Well-child visit
Formal Definition
A scheduled preventive health care visit for children at standardized ages to monitor growth and development, administer age-appropriate vaccinations, perform developmental screening, provide anticipatory guidance, and identify medical concerns early; recommended at birth, 3-5 days, 1, 2, 4, 6, 9, 12, 15, 18, 24, 30 months, and annually from age 3 onward per AAP Bright Futures guidelines.
How It's Used on the Ward
"Well visit" or "well-child check" or "checkup" — the routine pediatric preventive care appointment distinct from sick visits; the backbone of preventive pediatrics.
Example
""4-month well-child visit: weight 6.5kg (50th percentile), length 63cm (50th percentile), head circumference 41cm (50th percentile). Developmental: social smile, follows objects, holds head steady at 90 degrees — all on track.

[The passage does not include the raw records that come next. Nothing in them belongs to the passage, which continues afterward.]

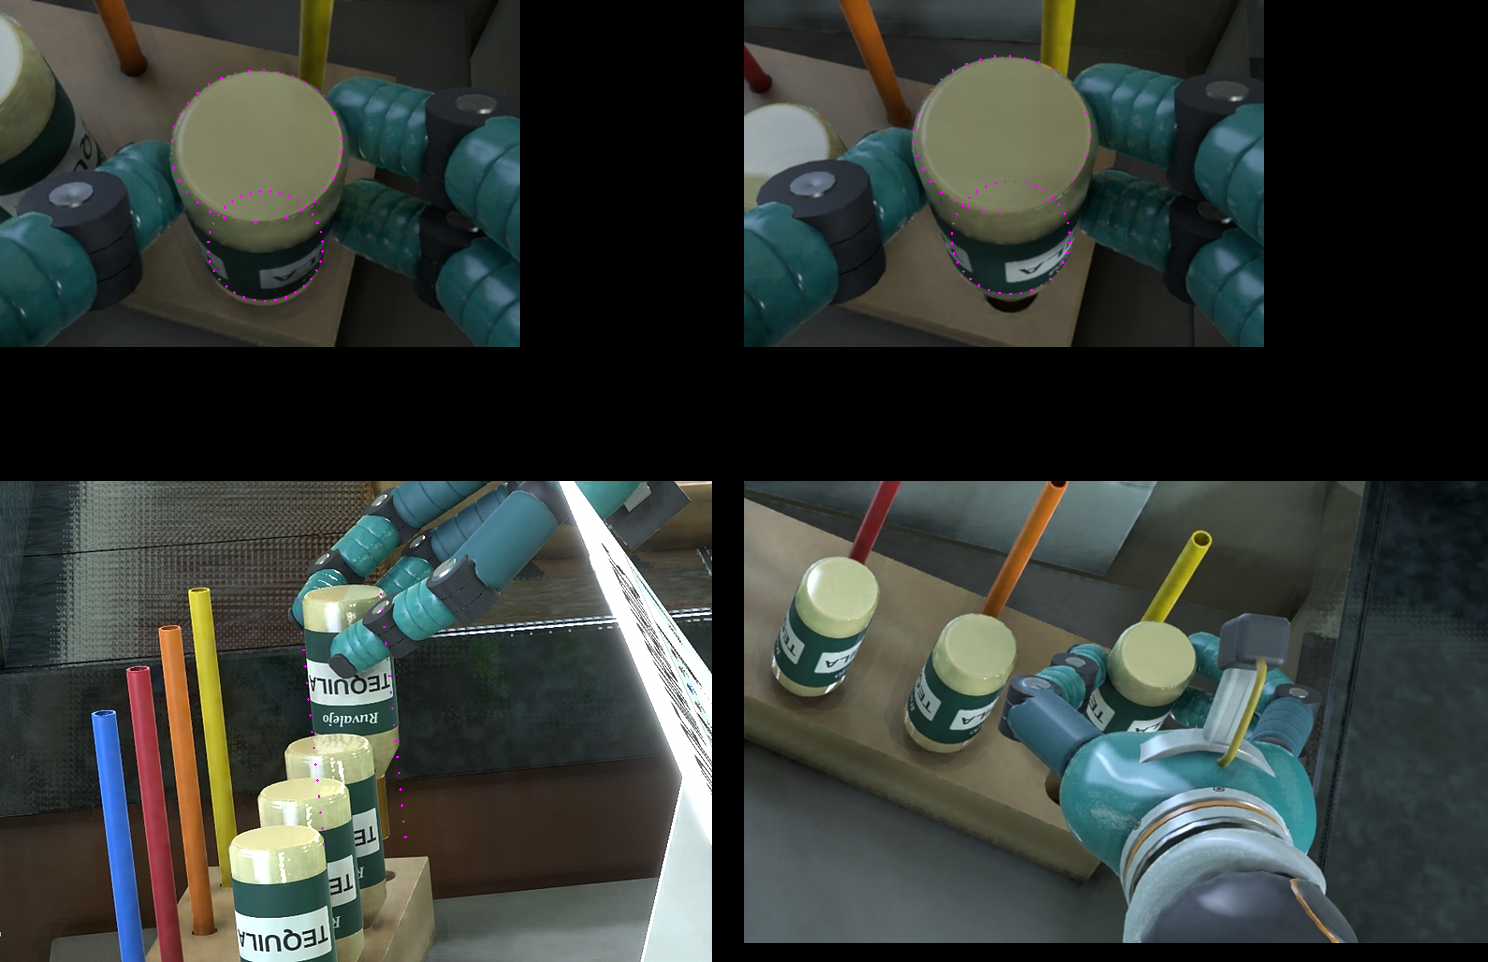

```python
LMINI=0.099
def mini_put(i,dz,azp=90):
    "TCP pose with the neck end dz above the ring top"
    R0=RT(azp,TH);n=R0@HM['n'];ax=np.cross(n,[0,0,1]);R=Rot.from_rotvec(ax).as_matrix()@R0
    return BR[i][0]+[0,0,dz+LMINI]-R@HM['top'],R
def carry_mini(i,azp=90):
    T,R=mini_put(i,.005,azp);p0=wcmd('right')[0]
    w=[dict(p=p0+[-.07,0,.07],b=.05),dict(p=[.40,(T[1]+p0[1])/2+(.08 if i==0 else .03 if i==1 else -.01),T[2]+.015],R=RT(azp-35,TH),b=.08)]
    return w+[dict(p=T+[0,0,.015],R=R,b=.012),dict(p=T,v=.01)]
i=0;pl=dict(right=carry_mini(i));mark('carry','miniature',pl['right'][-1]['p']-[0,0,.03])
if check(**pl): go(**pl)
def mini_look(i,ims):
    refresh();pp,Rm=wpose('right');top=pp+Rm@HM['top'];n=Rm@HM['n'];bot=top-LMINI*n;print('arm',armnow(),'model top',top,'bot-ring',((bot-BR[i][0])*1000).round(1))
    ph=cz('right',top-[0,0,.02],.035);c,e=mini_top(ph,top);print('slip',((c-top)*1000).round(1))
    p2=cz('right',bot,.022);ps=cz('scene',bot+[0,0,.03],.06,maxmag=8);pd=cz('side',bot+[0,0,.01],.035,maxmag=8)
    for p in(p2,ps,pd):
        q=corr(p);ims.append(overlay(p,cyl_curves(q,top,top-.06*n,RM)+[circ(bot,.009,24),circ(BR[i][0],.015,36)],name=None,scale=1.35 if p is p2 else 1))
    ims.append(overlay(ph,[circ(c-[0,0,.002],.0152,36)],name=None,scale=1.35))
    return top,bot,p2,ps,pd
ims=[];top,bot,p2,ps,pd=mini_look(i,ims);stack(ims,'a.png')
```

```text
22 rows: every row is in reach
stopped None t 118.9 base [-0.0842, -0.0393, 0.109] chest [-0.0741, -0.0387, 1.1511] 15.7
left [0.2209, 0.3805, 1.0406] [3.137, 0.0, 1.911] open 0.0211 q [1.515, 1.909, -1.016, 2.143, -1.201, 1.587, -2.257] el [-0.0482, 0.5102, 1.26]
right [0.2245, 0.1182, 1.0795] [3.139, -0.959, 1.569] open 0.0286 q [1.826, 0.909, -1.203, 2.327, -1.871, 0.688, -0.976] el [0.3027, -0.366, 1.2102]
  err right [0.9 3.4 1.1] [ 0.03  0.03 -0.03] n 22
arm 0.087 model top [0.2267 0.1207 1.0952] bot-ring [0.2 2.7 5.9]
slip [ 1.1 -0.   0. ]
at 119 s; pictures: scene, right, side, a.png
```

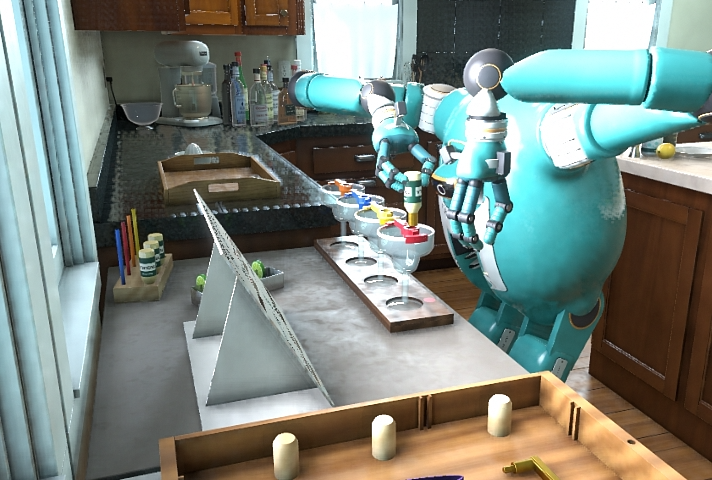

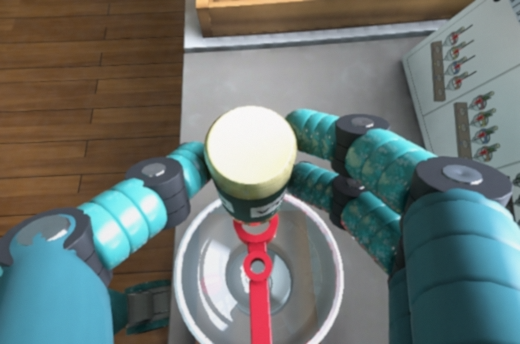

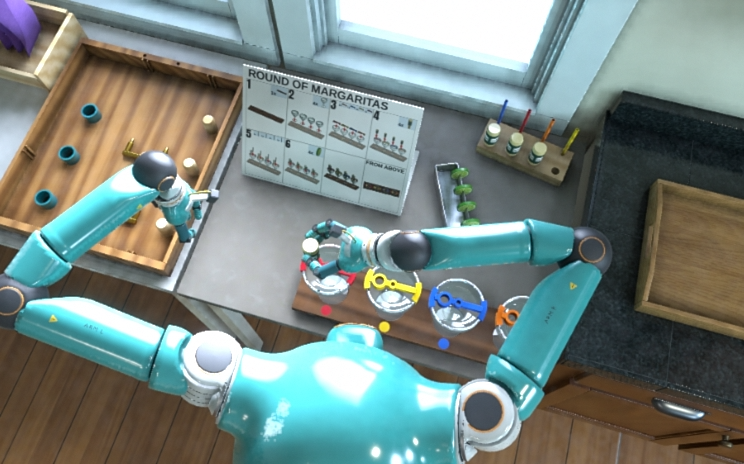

Vaccinations due: DTaP, Hib, PCV13, IPV, rotavirus. Anticipatory guidance: tummy time, safe sleep (back only, firm surface, no co-sleeping).""
Clinical Context
AAP Bright Futures: the evidence-based framework for pediatric preventive care in the US. Developmental screening tools: M-CHAT (autism screening at 18-24 months), ASQ (Ages and Stages Questionnaire), PEDS (Parents Evaluation of Developmental Status). Developmental milestones: gross motor, fine motor, language, social-emotional — flagging delays triggers evaluation and early intervention. Immunization schedule: CDC/AAP/AAFP recommended; available at cdc.gov/vaccines. BMI: calculated from age 2 onward; plotted on gender-specific growth curves. Social determinants screening: many practices screen for food insecurity, housing instability at well visits using tools like SEEK or WellCare.